Bataille de Verdun – 1916
Contexte de la bataille
Date : Février – Décembre 1916
Lieu : Verdun (Meuse)
Résumé : Bataille d’usure entre Français et Allemands.
Contexte : Le général Erich von Falkenhayn, chef d’état-major de l’armée allemande met en place une stratégie visant à épuiser l’armée française en attaquant Verdun, un point qu’il juge symbolique et vulnérable.
Le commandement
Côté allemand
L’offensive est conçue et lancée par le général Erich von Falkenhayn, chef d’état-major de l’armée allemande. Sur le terrain, les opérations sont dirigées notamment par le Kronprinz Wilhelm de Prusse, fils de l’empereur, qui commande les armées allemandes engagées dans ce secteur.
Côté français
Au début de la bataille, la défense de Verdun est mal organisée. Mais très vite, le général Philippe Pétain est nommé à la tête de la 2ᵉ armée française (février 1916). Il joue un rôle déterminant :
- il organise la défense,
- met en place la rotation des troupes (la “noria”),
- assure le ravitaillement grâce à la “Voie sacrée”.

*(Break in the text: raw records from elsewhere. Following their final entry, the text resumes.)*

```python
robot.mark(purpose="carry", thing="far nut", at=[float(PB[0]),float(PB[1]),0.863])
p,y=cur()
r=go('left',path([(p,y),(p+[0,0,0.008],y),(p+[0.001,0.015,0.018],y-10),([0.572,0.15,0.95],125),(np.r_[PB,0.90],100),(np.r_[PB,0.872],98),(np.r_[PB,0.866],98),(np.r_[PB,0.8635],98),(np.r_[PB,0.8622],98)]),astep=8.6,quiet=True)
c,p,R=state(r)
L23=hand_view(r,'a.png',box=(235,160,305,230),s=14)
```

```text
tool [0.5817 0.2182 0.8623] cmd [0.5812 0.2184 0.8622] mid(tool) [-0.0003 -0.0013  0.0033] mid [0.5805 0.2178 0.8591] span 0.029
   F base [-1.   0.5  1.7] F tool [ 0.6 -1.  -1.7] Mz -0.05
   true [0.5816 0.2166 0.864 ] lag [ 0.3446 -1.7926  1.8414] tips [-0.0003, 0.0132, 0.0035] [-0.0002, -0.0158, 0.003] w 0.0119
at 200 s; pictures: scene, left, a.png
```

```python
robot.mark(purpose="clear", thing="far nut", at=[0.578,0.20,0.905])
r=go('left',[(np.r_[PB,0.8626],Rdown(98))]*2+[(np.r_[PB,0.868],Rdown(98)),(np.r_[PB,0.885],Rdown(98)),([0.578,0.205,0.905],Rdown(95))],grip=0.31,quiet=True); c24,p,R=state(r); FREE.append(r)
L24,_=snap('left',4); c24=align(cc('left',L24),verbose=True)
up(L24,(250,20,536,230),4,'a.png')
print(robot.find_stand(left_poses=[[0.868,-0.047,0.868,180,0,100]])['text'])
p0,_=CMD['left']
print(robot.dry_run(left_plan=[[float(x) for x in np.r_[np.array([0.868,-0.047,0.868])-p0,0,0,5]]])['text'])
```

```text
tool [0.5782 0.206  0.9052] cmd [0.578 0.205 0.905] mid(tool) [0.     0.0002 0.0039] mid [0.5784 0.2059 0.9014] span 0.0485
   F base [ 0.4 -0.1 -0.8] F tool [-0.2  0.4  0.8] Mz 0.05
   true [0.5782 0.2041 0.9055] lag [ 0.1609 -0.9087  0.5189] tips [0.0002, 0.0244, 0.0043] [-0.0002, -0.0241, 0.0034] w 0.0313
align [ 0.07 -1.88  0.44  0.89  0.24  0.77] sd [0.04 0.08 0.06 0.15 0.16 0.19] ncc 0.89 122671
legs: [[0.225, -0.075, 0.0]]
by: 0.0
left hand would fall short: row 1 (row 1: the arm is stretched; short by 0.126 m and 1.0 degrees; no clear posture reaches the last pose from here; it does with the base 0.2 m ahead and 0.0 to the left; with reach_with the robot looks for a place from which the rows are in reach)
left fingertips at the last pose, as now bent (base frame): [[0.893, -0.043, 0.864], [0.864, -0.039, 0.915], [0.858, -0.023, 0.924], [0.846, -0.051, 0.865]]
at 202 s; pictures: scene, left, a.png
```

Ensuite, à partir de mai 1916, Robert Nivelle prend le commandement. Il adopte une stratégie plus offensive et lance des contre-attaques, notamment celles qui permettent de reprendre le fort de Douaumont en octobre 1916.
Enfin, le commandement général des armées françaises reste sous l’autorité du généralissime Joseph Joffre, qui supervise l’ensemble du front.
En résumé
- Allemagne : Falkenhayn (stratégie), Kronprinz Wilhelm (terrain)
- France : Pétain (défense), Nivelle (contre-offensive), sous l’autorité de Joffre
Ces chefs militaires ont profondément marqué le déroulement de la bataille, chacun par ses choix stratégiques et tactiques.
Forces en présence
Les Bretons dans l’enfer de Verdun
Unités du Morbihan engagées
- 116e RI (Vannes)
- 62e RI (Lorient)
- Éléments du 41e régiment d’infanterie coloniale (présence bretonne)
Une rotation massive
Comme une grande partie de l’armée française, les soldats morbihannais passent par Verdun au cours de l’année 1916.
Conditions de combat
Ils combattent dans :
- les tranchées écrasées par l’artillerie
- les forts disputés
- un terrain totalement détruit
Une épreuve durable
Verdun marque profondément ces hommes : fatigue extrême, pertes importantes, traumatisme durable.